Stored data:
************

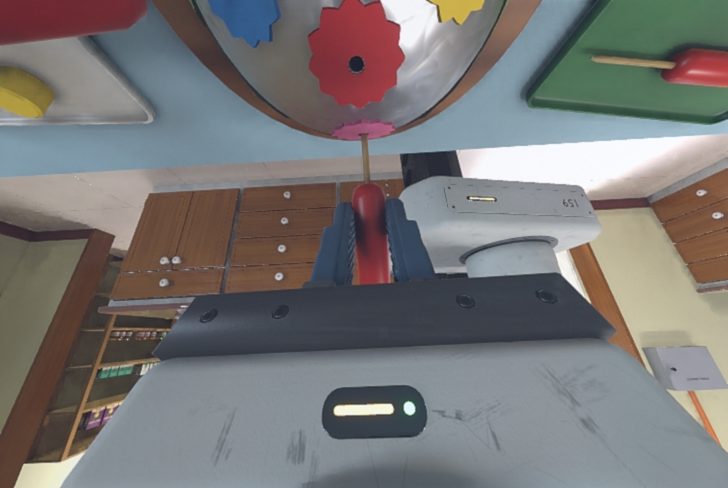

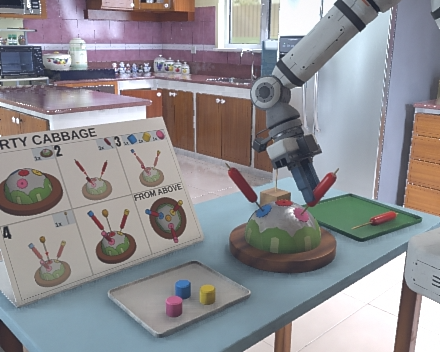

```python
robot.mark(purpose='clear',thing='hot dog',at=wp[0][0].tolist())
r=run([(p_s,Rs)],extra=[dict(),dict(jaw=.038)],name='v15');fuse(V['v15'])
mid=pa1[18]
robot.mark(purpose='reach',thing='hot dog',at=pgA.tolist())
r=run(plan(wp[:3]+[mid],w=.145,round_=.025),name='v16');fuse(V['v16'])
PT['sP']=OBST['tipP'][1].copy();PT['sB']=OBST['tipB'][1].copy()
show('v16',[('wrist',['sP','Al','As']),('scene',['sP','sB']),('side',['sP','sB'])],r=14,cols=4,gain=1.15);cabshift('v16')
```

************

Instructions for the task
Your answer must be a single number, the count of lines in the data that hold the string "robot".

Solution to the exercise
2